学習指導要領への厳格な準拠を強制すること,および,そこからの「逸脱」について,実際の教育の質を問わずに形式的な授業時数等で強迫的に非難することは,当の学習指導要領の趣旨からして矛盾をはらんでおり,さらに,附属小だけでなく,すべての学校にとって有害であると判断されます。以下,具体的に理由を述べます。
1.文部科学省自身が現行学習指導要領で推奨している「カリキュラム・マネジメント」と矛盾する
「カリキュラム・マネジメント」は,現行学習指導要領で初めて出てきたものではなく,1998/99(H10/11)年版学習指導要領の際に,当時新設された「総合的な学習の時間」や,中学校で拡大された「選択教科」といった,各学校で教育内容を創り出す領域での「カリキュラム開発」を促進するために一度提唱されています。
しかしこのときは,「ゆとり教育」批判をうけて文科省自身が「学力重視」にシフトしたために,「カリキュラム・マネジメント」は「学校評価」の中に埋没してしまい,「カリキュラム開発」は開花しませんでした。
今回の学習指導要領であらためて「カリキュラム・マネジメント」が強調され,その要素として「教育の内容等を教科等横断的な視点で組み立てていくこと」が含められた背景には,上記のような事態への反省があったはずです。

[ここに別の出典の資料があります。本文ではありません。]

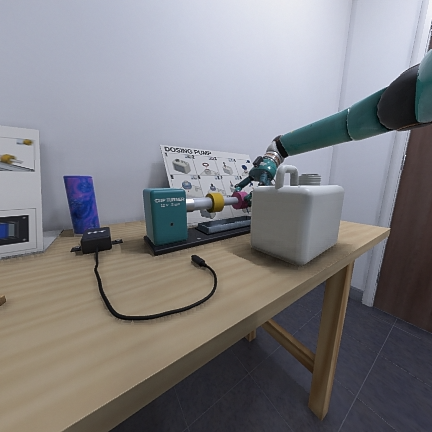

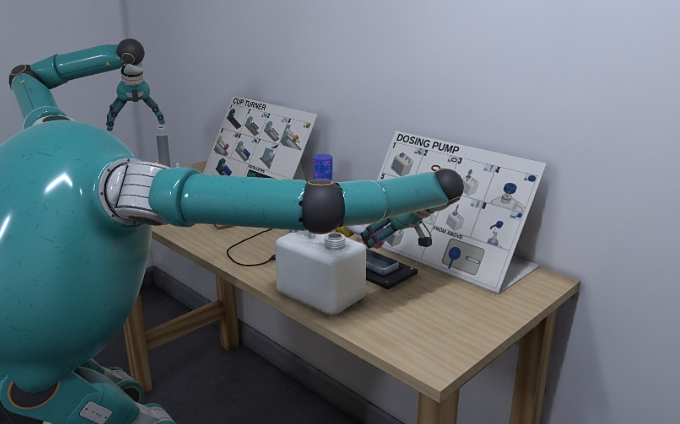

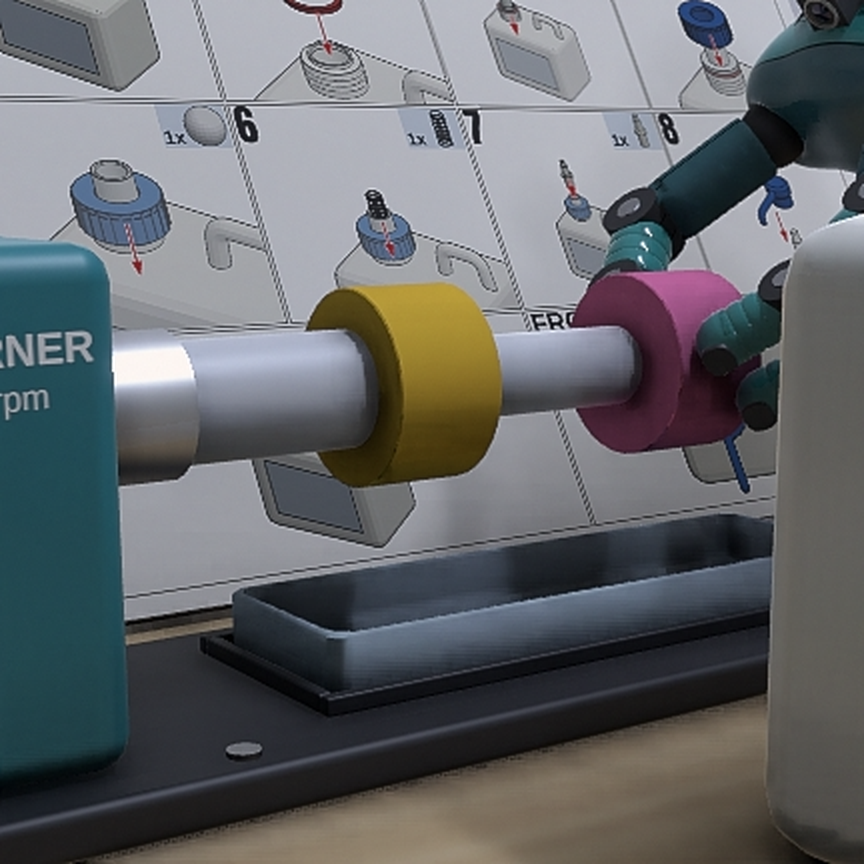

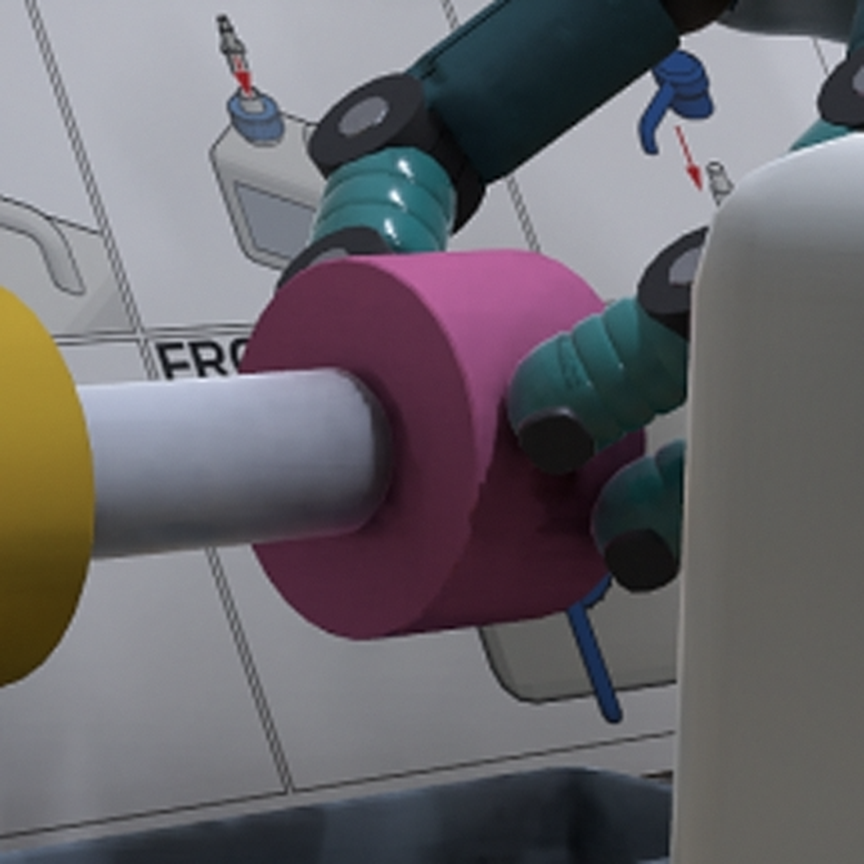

にもかかわらず,現在一部報道や文科省の対応にみられるような,学習指導要領の各指導項目の(学年配当を含めた)機械的な網羅,それ自体根拠が怪しげな各指導項目への「時数配当」を強要する姿勢は,各学校での「カリキュラム開発」を委縮させ,1998/99年版の轍を踏むことに帰結することは必定です。
2.学習指導要領や関連の装置自体の不備
今回やり玉に挙がっている「道徳科」については,学習指導要領-教科書検定―教科書といった一連の「装置」の不備がはなはだしく,それらへの厳格な準拠は,むしろ教育の質を低下させかねません。
①内容項目自体の問題
たとえば,小学校・中学校を通じ全学年段階に,[家族愛,家庭生活の充実]という内容項目があります。しかし,児童虐待,ヤングケアラーが社会問題化している現代において,「家庭生活の充実」を「家族愛」で根拠づけるということ自体,多分に問題をはらんでいます。とくにヤングケアラーについては,子どもを「介護力」として位置づけて福祉からのサービスを切り下げることへの批判も高まっていますが,こうした状況にある子どもが声をあげづらい原因の1つとして「家族愛」という「社会通念」があるのではないでしょうか。それ以外にも,道徳科の「内容項目」には,現在の社会状況との関連で見直すべき点が少なからずあります。
②教科書検定および教科書の質
道徳科教科書の検定の「重要な」観点として,「内容項目の説明文の要素を網羅しているか」があります。たとえば小学校3・4年生「[感謝]家族など生活を支えてくれている人々や現在の生活を築いてくれた高齢者に,尊敬と感謝の気持ちをもって接すること」であれば,教材文の「感謝」の対象に「家族」,「高齢者」が漏れなく含まれているかがチェックされます。
こうした機械的・形式的な検定の結果として,教科書教材は,内容項目の絵解きじみた,作成者の魂胆=授業で何を言わせたいかが見え透いた,したがって子どもたちにとっては面白くもなんともないものになってしまいます。
かつての「道徳の時間」であれば,「教科書」は存在しなかったので,教師たちは複数の教材会社の「副読本」からよりましな教材を選ぶこともできましたが,「教科書」になってそうした選択肢は(学習指導要領等を機械的に遵守するなら)ほぼなくなってしまいました。
このように,とくに道徳科にあっては,学習指導要領や関連の装置は,その強制を正当化できる根拠はきわめて乏しいといわざるを得ません。
そもそも附属小学校は実験校。公立小学校とは根本的に違うはず。それを公立小学校の論理を持ち込むこと自体が乱暴な話。
授業を見学した方からは、「子どもの今と発達に向き合い、6年間を見据えた教育が行われている」「子どもたちが本当に大切にされている」と聞いています。公立小学校との人事交流して、何が得られるのでしょうか。処分の必要などありません。
また、附属小なのに、特別支援学級があることも素敵です。独自の教育課程で実験校としての役割を充分果たしていると思っています。
教育の本質を分からない人が、穿った報道をすることに腹立たしさを感じ得ません。